いくら商品や販売員を変えても内装がそのままだとお客様は新しい
商品を扱った新しい店舗だとわかってくれません。前の高額品を扱
っていた時のイメージがあるためどうしても入店してくれないわけ
です。小売業にとってそれだけ店舗内装の持つ意味は大きいのです。
仮定の話ですが、あの時内装までガラッと変更していたら、また違
う結果が出ていたと思います。2つめの原因は、会社の持っている
文化です。いくら売れ筋の商品を取り揃え販売員も変えたとしても、
高額品を20年以上売ってきた会社です。どうしてもその匂いとい
うか雰囲気がちょっとかっこつけたお高いものになっていたように
思います。そんな閉鎖的な会社の文化を敏感にお客様は感じてとて
も買いづらかったのではと思います。

●アウトレット業態が売れなかったというか売れなくなった原因は
とてもはっきりしています。商品が調達できなくなってしまったの
です。取引メーカーのデッドストックは約4ヶ月で完売してしまい、
あとの商品が手配できませんでした。既存の取引先で無理となると
新規の取引先となりますが、新しく取引を始めた当社にいきなり
「実はうちも処分に困っている在庫があるんですよ」とはメーカー
も言い出しにくくうまく調達ができません。最後は倒産品の商品を
調達する、ということになるのですが、これはもう倒産品専門で扱
っている業者がいてとても我々のような素人が入り込む余地はあり
ません。
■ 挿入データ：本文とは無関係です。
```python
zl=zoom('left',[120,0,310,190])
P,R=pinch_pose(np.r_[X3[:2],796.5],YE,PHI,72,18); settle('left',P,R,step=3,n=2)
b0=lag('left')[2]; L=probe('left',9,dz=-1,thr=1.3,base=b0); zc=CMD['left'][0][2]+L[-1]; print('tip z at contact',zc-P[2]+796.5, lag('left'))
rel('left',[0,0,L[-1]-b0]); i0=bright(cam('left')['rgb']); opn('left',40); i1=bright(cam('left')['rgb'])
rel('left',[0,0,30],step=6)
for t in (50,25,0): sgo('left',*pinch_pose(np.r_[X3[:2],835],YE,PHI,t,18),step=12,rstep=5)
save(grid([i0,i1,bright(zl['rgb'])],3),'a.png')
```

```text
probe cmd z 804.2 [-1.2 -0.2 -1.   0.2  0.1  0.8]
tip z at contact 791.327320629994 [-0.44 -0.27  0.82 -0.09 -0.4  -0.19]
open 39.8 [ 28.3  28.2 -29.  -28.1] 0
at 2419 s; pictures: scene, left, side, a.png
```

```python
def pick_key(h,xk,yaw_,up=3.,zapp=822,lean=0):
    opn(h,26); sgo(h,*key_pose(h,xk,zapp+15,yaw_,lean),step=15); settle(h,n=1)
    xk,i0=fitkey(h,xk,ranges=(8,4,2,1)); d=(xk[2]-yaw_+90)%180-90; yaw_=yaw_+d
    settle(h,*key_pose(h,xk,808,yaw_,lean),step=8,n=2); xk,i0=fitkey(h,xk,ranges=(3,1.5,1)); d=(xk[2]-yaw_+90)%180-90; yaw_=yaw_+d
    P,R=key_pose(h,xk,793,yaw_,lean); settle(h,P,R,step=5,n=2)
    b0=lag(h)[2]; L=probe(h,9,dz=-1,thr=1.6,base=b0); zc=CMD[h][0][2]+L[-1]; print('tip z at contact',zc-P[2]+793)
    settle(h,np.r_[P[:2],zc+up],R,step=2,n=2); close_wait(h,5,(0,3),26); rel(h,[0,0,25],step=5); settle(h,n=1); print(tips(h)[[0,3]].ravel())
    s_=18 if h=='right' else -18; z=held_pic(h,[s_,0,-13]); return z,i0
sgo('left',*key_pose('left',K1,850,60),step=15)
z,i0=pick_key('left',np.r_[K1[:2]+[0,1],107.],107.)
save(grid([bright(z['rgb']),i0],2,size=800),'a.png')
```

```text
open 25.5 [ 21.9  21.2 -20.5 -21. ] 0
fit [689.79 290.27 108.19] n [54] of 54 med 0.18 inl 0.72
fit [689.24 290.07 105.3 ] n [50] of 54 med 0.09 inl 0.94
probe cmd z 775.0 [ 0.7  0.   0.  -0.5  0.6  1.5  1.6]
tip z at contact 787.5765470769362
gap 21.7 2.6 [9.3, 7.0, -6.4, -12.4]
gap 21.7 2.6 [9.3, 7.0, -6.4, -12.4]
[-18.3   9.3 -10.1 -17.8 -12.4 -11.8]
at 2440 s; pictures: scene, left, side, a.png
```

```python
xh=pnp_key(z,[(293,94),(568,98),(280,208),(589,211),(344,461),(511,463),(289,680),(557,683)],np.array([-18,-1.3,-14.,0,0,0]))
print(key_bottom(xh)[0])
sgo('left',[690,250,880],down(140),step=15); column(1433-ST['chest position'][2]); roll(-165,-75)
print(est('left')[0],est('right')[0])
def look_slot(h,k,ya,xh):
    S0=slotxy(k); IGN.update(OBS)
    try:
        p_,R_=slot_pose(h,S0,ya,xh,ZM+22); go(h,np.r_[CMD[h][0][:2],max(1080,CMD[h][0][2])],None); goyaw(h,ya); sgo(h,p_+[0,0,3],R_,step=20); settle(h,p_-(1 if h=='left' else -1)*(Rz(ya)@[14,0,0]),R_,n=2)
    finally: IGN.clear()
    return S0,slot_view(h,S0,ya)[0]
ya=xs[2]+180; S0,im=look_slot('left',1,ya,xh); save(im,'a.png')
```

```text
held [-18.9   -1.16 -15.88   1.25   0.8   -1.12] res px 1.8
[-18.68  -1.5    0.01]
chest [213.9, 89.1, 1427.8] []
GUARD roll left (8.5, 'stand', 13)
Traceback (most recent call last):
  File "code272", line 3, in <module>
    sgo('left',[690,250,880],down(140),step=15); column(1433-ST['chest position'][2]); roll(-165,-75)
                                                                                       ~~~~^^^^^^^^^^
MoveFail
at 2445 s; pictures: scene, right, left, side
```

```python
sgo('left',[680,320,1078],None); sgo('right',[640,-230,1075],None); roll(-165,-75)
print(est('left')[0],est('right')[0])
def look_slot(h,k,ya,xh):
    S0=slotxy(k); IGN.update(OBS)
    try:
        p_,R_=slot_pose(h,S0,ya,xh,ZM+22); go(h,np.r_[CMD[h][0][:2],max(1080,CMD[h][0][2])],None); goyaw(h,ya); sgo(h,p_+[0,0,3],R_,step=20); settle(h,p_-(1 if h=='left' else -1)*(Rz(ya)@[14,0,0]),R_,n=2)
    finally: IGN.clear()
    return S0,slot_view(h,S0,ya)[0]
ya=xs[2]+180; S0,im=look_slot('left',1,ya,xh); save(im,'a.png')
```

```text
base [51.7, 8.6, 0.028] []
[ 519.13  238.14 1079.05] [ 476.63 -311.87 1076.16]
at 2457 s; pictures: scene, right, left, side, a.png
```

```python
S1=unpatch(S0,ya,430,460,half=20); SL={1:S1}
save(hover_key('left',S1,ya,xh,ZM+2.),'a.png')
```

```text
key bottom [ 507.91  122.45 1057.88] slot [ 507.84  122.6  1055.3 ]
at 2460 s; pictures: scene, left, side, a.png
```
そんなこんなで商品手配に躓き売上も下降したのでした。
現在、多くのアウトレットショップがアウトレットショップ専用の
商品を開発して店頭陳列をするという本末転倒の名目だけのアウト
レットショップとなっていますが、アウトレットと言う業態事態、
所詮国土が狭い日本では無理な業態であると感じています。

●今回の失敗からの教訓は、
1.新しい業態は自社の文化をよく考え開発すること
2.新業態を既存店舗の場所で行なう場合は前の店舗の「匂い」
を完全に取り去ること
3.企業にとって商品は命、商品の調達については二重三重の
バックアップ体制をとり万全を期すこと
4.企業にとって人材は宝、宝を確保する手間を惜しんではな
らない

是非みなさんには恐れずに新しい業態開発にチャレンジされ成功し
てほしいと願っています。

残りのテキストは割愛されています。